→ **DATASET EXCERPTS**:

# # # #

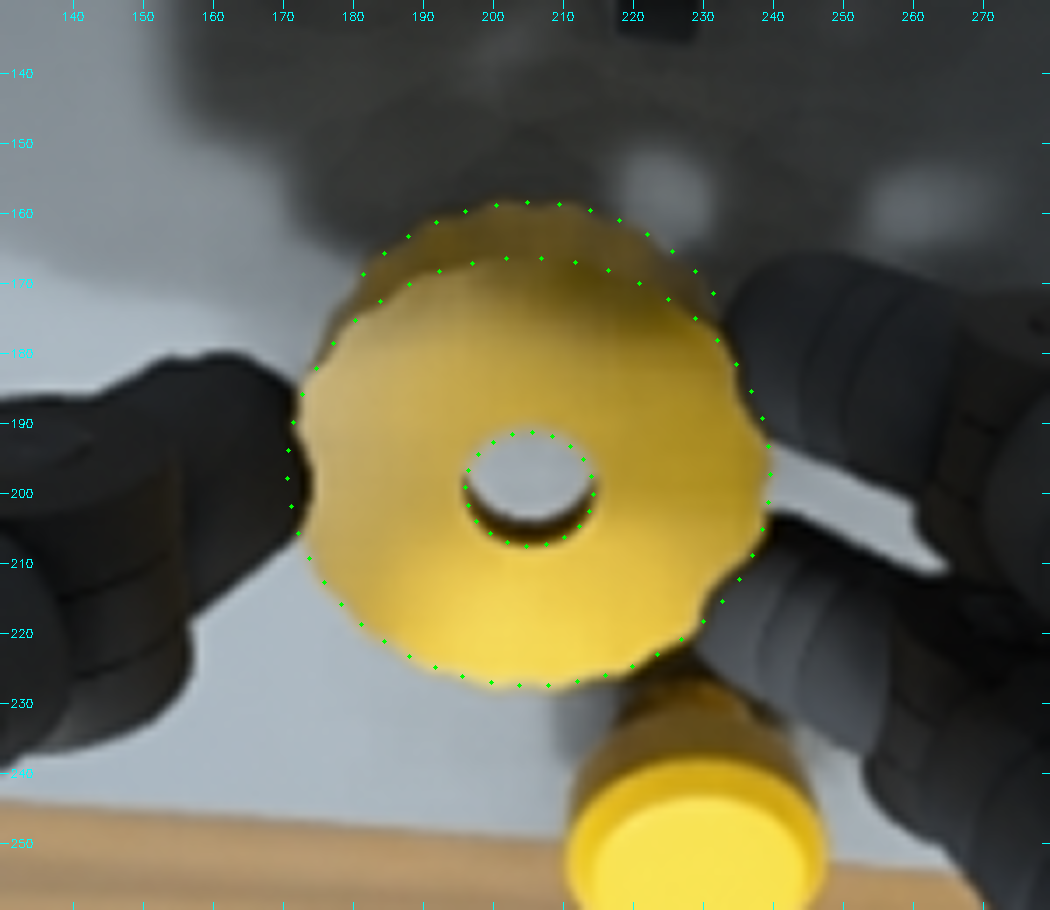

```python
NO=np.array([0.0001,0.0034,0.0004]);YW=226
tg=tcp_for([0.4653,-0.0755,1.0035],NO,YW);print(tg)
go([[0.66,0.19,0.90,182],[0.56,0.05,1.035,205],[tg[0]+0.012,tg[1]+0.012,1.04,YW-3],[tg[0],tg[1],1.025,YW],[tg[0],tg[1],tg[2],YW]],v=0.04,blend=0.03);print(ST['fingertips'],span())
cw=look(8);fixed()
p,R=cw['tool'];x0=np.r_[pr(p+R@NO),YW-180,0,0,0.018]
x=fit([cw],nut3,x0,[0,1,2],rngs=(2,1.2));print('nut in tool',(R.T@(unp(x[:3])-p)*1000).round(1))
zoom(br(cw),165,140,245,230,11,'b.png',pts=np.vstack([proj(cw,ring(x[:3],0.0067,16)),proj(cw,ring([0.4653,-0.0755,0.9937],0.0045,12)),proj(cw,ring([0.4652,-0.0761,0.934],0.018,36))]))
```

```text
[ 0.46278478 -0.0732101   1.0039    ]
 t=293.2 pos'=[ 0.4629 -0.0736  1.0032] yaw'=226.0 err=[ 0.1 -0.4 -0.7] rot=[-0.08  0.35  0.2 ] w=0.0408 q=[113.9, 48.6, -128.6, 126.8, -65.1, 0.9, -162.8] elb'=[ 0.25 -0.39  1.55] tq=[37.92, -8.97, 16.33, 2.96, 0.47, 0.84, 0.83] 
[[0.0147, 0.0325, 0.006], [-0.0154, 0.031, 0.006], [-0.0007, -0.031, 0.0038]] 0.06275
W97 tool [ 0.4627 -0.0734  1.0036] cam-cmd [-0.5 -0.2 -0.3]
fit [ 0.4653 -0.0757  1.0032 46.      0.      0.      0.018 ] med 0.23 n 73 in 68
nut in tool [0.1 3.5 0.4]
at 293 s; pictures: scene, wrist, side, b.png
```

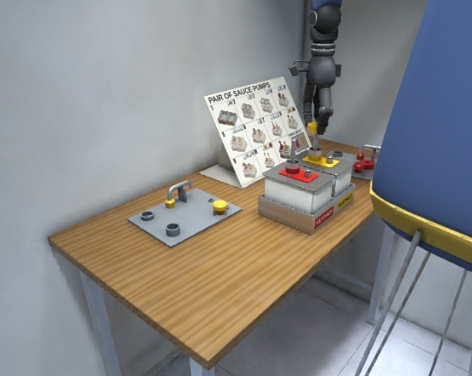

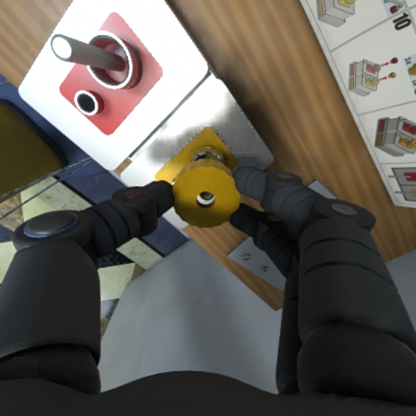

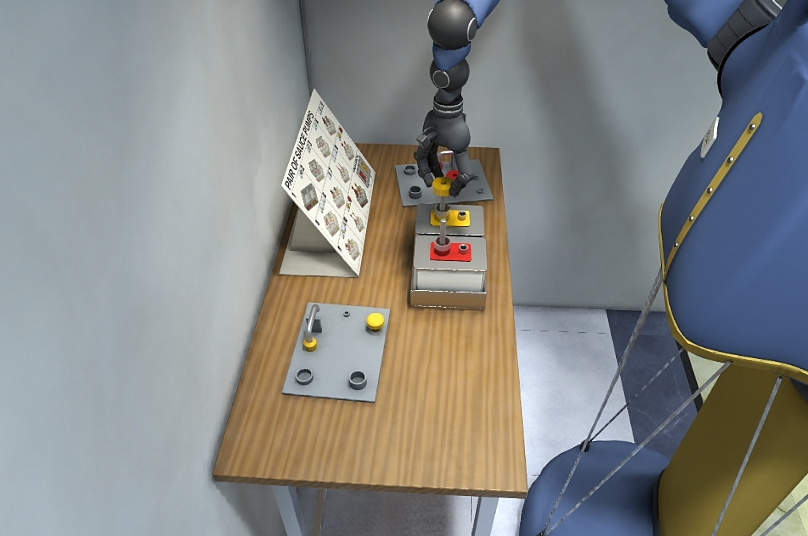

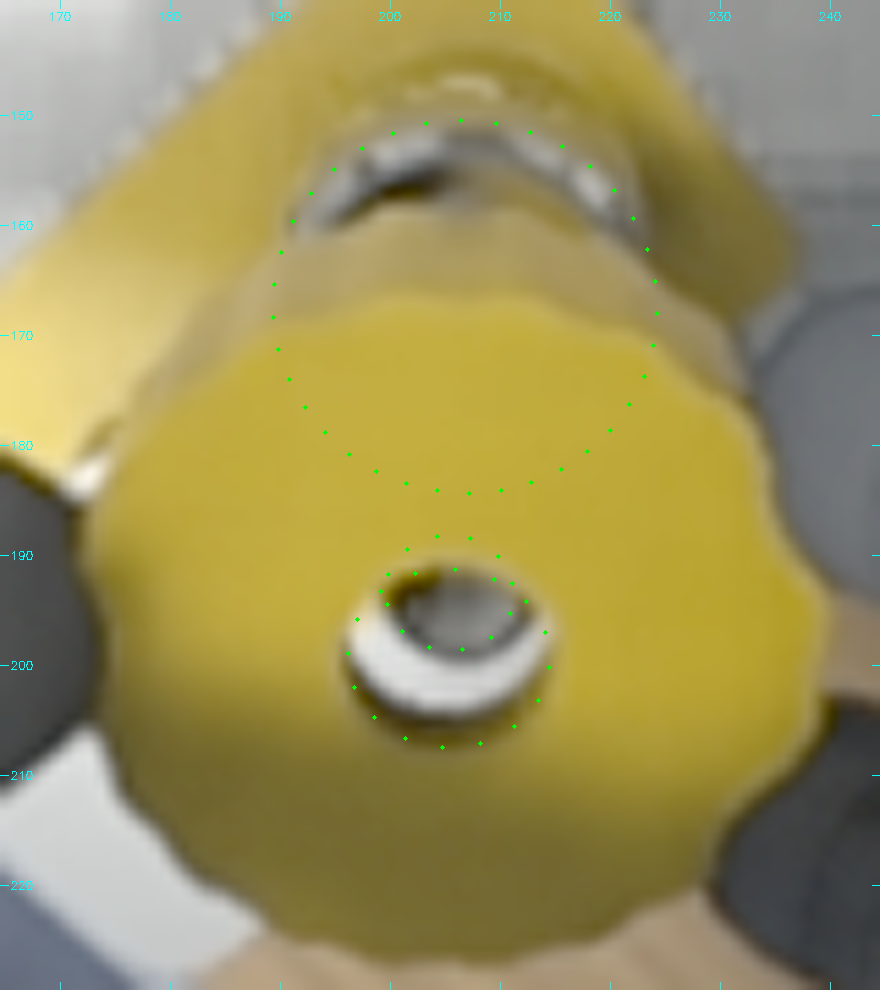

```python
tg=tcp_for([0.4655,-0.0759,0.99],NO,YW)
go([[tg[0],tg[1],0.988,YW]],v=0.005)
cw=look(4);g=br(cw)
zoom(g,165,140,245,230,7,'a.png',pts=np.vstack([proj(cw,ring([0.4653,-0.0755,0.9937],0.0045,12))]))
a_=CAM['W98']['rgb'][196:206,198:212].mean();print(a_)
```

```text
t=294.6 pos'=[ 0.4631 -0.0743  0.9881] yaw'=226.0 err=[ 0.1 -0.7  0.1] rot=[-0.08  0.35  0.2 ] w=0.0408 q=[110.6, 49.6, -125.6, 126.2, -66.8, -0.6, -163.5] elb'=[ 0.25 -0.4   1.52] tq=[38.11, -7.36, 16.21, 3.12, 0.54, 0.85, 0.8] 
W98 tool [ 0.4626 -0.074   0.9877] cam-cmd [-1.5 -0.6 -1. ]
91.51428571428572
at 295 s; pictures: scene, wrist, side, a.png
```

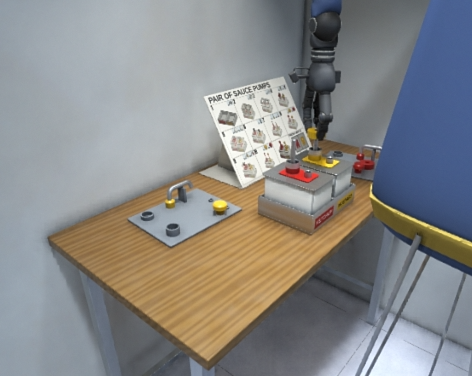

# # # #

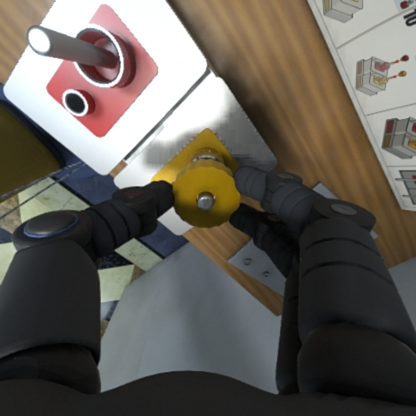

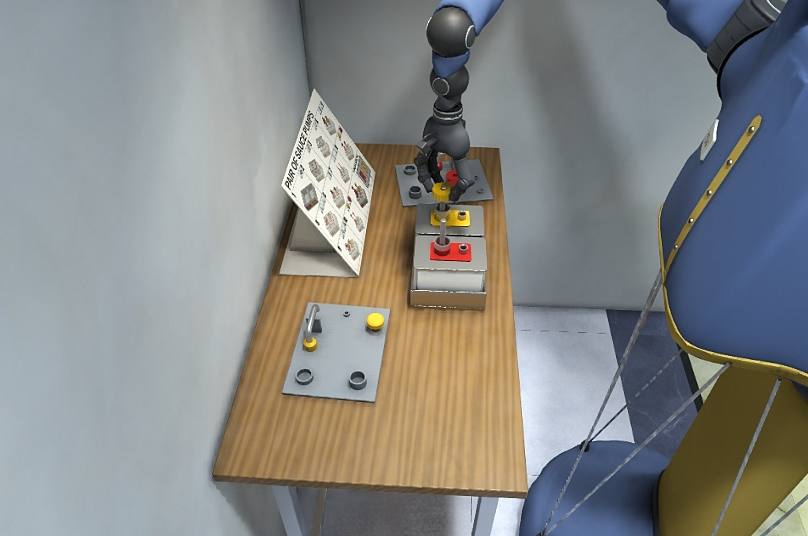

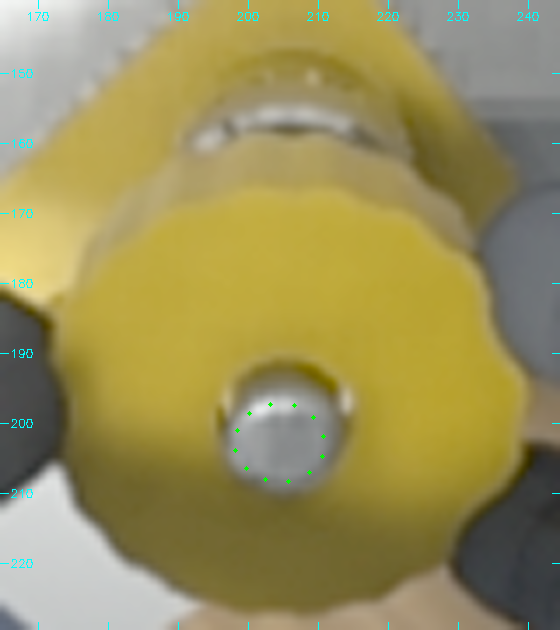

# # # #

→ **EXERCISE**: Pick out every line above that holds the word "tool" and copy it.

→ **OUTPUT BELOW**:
p,R=cw['tool'];x0=np.r_[pr(p+R@NO),YW-180,0,0,0.018]
x=fit([cw],nut3,x0,[0,1,2],rngs=(2,1.2));print('nut in tool',(R.T@(unp(x[:3])-p)*1000).round(1))
W97 tool [ 0.4627 -0.0734  1.0036] cam-cmd [-0.5 -0.2 -0.3]
nut in tool [0.1 3.5 0.4]
W98 tool [ 0.4626 -0.074   0.9877] cam-cmd [-1.5 -0.6 -1. ]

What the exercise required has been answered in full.